According to former MLB GM Jim Bowden, the noise Pittsburgh Pirates fans have been making is finally reaching Bob Nutting.
The Pirates' owner, Bowden said this week on the Foul Territory podcast, is “tired of all the hatred from fans. They’re tired of them not coming to the ballpark when Paul Skenes isn’t pitching.”
Because that’s a beautiful narrative — the loyal small-market fan base finally complaining loudly enough that ownership says, “You know what? You’re right. We should try winning baseball games.” Cue the violin music. Roll the montage. Fade to black.
But forgive Pirates fans if we don’t start slow-clapping just yet.
Let’s be honest: this sudden burst of spending and ambition feels a whole lot less like Nutting discovering human emotion for the first time, and a whole lot more like… math.
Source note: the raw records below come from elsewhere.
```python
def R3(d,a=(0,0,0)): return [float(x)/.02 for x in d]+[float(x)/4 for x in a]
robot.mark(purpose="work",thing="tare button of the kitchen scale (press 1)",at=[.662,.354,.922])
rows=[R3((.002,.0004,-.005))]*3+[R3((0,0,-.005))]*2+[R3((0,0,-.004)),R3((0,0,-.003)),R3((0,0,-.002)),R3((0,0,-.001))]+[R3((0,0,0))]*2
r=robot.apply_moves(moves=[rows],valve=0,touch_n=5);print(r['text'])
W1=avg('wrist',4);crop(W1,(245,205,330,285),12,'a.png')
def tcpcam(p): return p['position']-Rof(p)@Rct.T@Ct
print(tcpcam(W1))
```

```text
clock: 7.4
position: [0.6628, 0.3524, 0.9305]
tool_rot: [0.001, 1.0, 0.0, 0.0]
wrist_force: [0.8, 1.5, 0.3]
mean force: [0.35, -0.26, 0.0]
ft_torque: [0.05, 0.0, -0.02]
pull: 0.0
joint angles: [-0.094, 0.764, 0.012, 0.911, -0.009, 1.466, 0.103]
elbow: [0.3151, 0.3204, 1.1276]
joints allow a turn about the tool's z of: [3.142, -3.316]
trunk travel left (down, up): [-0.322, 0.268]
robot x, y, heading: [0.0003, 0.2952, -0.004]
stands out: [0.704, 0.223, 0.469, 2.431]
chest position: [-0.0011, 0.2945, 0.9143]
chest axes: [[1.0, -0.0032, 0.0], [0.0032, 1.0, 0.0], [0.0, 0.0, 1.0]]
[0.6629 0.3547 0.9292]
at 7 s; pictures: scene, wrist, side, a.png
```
Payroll math. Labor math. Collective bargaining math.
The noise Pirates fans have been making is finally reaching Bob Nutting, says @JimBowdenGM.
— Foul Territory (@FoulTerritoryTV) January 5, 2026
"I think the Pirates are tired of all the hatred from fans. They're tired of them not coming to the ballpark when Paul Skenes isn't pitching." pic.twitter.com/w2xdIUucKK
Are the Pirates really listening to fans, or just protecting the bottom line?
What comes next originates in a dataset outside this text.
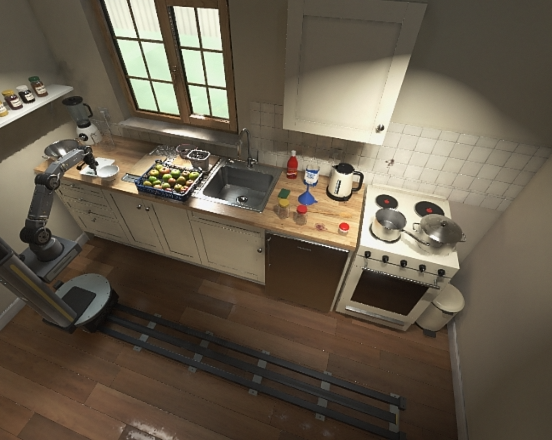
The timing here isn’t subtle. The next CBA is coming. Players have been loudly calling out the widening gap between the haves and have-nots. Big-market clubs are spending like crazy. And meanwhile, small-market owners — including our friend, Bob — are bracing for a fight over revenue sharing, spending expectations, maybe even a salary floor.
You know what doesn’t look great heading into that negotiation? Being the guy who banks profit while running out one of the lowest payrolls in the sport… while your city chants sell the team and only shows up when Skenes throws 101.
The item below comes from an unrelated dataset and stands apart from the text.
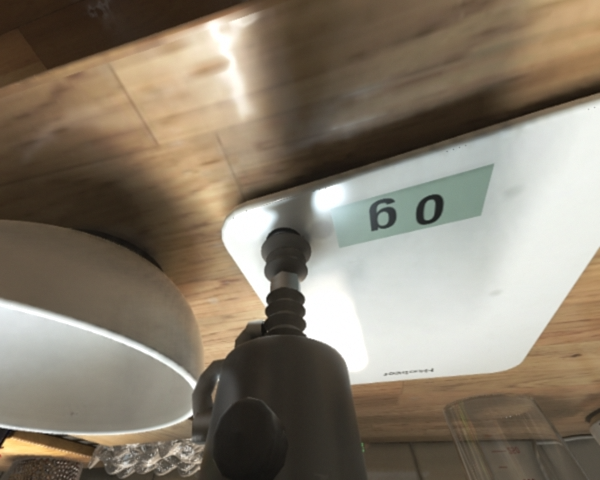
So, suddenly, the Pirates are signing real free agents. They’re “in” on legitimate bats. They’re floating nine-figure intentions like a team trying to prove they can be trusted. Is this fan backlash? Or brand management before a labor war?
Because if Nutting truly cared what fans think, wouldn’t this shift have started — oh, I don’t know — years ago? Like, before Andrew McCutchen had to come home to stabilize the vibes? Before fourteen different “rebuilds” wandered the desert? Before the franchise player basically became Pitching Day at Kennywood?
Instead, it feels like the Pirates are trying very hard to avoid becoming the cautionary tale –– the Exhibit A the Players Association points to and says, “See? This is what revenue sharing abuse looks like.”
So, yeah, Bowden can say Nutting is tired of hearing the boos. And maybe that’s part of it. Nobody likes being public enemy No. 1 in their own ballpark. But if this was really about protecting leverage, defending profits, and making sure the Pirates don’t get painted into the corner of “non-competitive freeloaders” at the next CBA table? Tell me that doesn’t sound just a bit more on-brand.
If Nutting actually wants to win, love it. Please. Spend more. Build around Skenes and Konnor Griffin. Make PNC Park a place where people show up even when the ace isn’t pitching.
But Pirates fans have been promised culture shifts before. So we’ll believe the Pirates are spending for us when they keep doing it after the league meetings end.